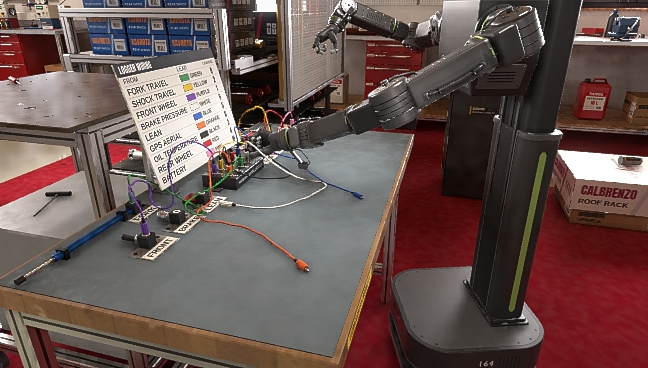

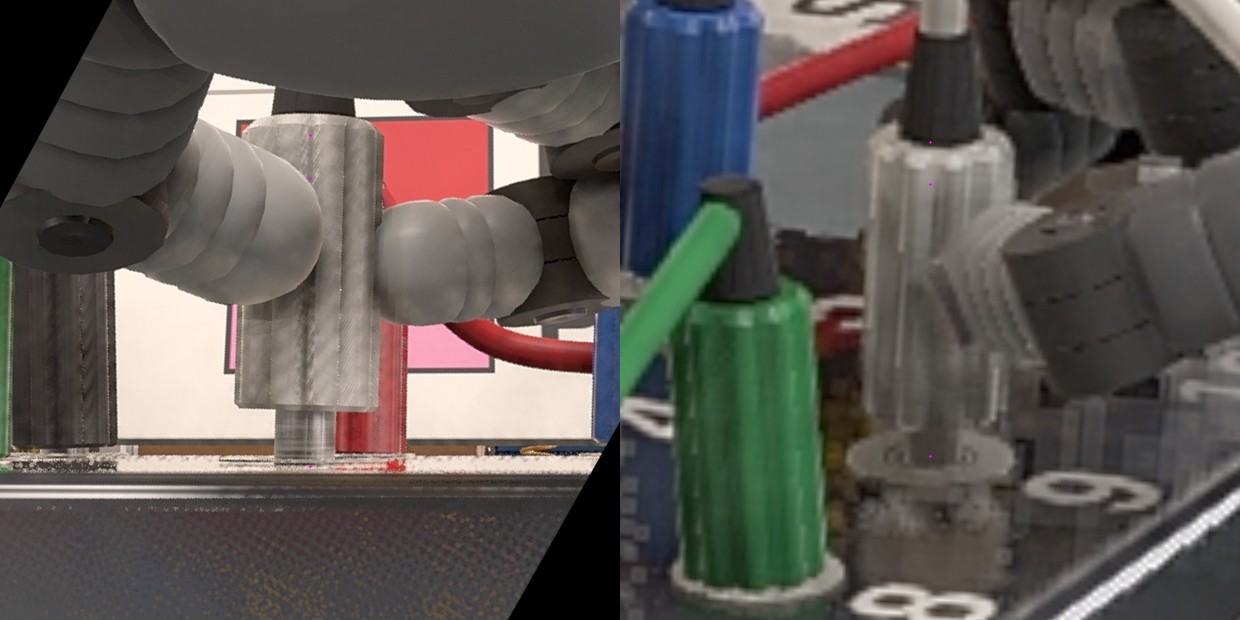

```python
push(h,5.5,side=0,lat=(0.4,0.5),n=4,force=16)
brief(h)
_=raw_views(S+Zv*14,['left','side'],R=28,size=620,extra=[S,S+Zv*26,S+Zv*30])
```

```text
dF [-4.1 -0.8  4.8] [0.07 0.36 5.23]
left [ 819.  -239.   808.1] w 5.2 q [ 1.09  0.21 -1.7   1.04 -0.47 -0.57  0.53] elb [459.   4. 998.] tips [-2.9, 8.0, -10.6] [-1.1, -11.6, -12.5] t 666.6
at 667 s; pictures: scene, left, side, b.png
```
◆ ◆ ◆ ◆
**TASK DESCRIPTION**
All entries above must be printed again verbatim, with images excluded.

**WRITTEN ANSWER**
```python
push(h,5.5,side=0,lat=(0.4,0.5),n=4,force=16)
brief(h)
_=raw_views(S+Zv*14,['left','side'],R=28,size=620,extra=[S,S+Zv*26,S+Zv*30])
```

```text
dF [-4.1 -0.8  4.8] [0.07 0.36 5.23]
left [ 819.  -239.   808.1] w 5.2 q [ 1.09  0.21 -1.7   1.04 -0.47 -0.57  0.53] elb [459.   4. 998.] tips [-2.9, 8.0, -10.6] [-1.1, -11.6, -12.5] t 666.6
at 667 s; pictures: scene, left, side, b.png
```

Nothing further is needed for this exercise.